No ano jubilar dos 80 anos de inauguração, o monumento do Cristo Redentor também foi escolhido como símbolo e embaixador da Jornada Mundial da Juventude de 2013. Com este objetivo, foram confeccionadas 40 réplicas do monumento com 3,80m de altura, 1,10 da estátua real, que tem 38m desde o pedestal até a cabeça.  Naquela ocasião, padre Omar Raposo afirmou que ‘o Cristo é o símbolo maior do Rio de Janeiro e, dessa maneira, ele não é somente um receptor de todos os turistas e peregrinos, mas, com os seus braços abertos, vai ao encontro das demais culturas e países, mostrando que o Rio é uma cidade aberta e acolhedora.

As réplicas do Cristo Redentor percorreram os bairros do Rio de Janeiro, diversos estados brasileiros e vários países do mundo, como Argentina, Espanha, Itália, França, Portugal, Moçambique, Estados Unidos, Japão, Canadá e o Vaticano. Esta iniciativa integrava a exposição itinerante ‘Cristo Redentor para todos’, numa experiência audiovisual que contava a história dos 80 anos do monumento. O Santuário Cristo Redentor permaneceu aberto 24 horas durante a Jornada Mundial da Juventude de 2013, recebendo um número recorde de 74.021 visitantes durante o evento.

A parceria entre o Santuário Cristo Redentor e várias empresas da sociedade civil possibilita iniciativas de ações sociais, como a campanha Ação de amor do Cristo Redentor, iniciada em 2011. Esta ação pastoral hoje é dividida nos eixos da cidadania e assistência social, do apoio ao refugiado, do apoio à mulher, do apoio à criança e ao adolescente, da sustentabilidade e meio ambiente e da iluminação do monumento como apoio a grandes causas sociais.

As ações sociais desenvolvidas são norteadas pelos objetivos da Agenda 2030 da ONU, como plano de ação para as pessoas, para o planeta e para a prosperidade da população, em benefício da fraternidade e da paz universal. A Agenda 2030 indica objetivos de desenvolvimento sustentável e metas para erradicar a pobreza e promover a vida plena para todos. Neste sentido, o Santuário Cristo Redentor firmou uma parceria com o Centro Dom Vital para a promoção da educação, e também com a Fundação Getúlio Vargas, para análise do impacto socioeconômico do monumento.
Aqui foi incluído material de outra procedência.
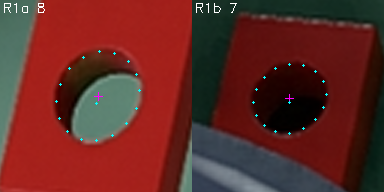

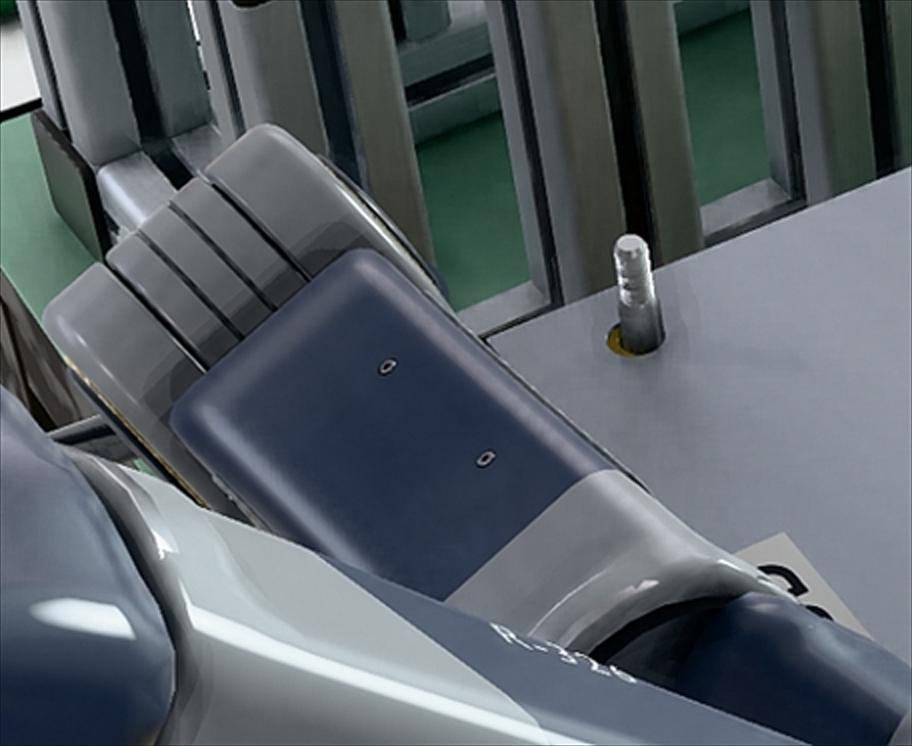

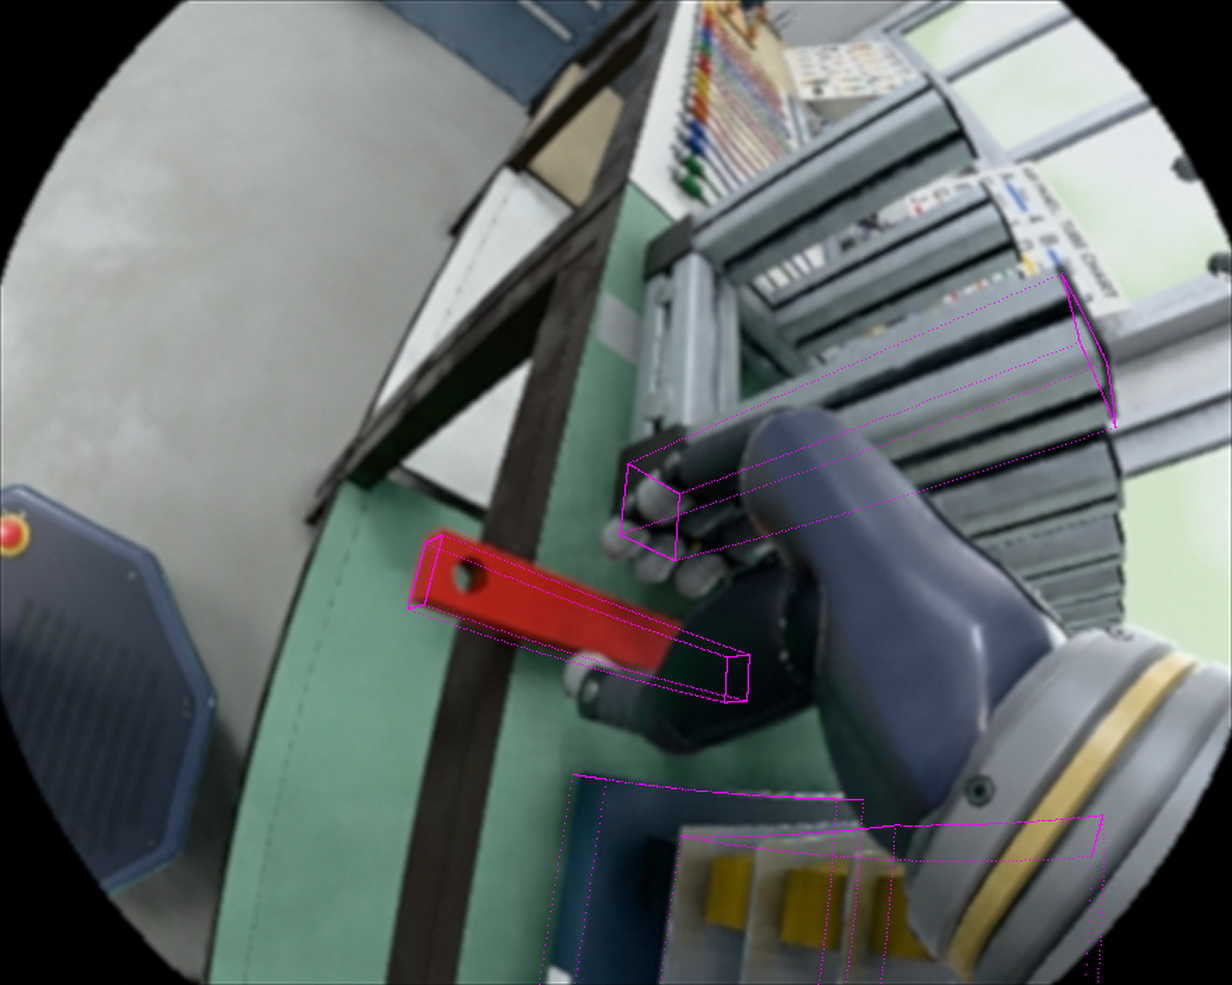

Em 2021, a campanha social Cristo Redentor, eu quero doar, em parceria com a Associação Tarde com Maria, vem atendendo centenas de famílias necessitadas de todo o Estado do Rio de Janeiro. São milhares de pessoas atendidas em cerca de 200 comunidades carentes, com a distribuição de aproximadamente 400 toneladas de alimentos, itens de higiene pessoal, limpeza e proteção facial. De forma particular, a parceria entre o Santuário Cristo Redentor e a padaria solidária do Santuário de Nossa Senhora de Fátima registra a doação de mais de 2 milhões de pães aos pobres.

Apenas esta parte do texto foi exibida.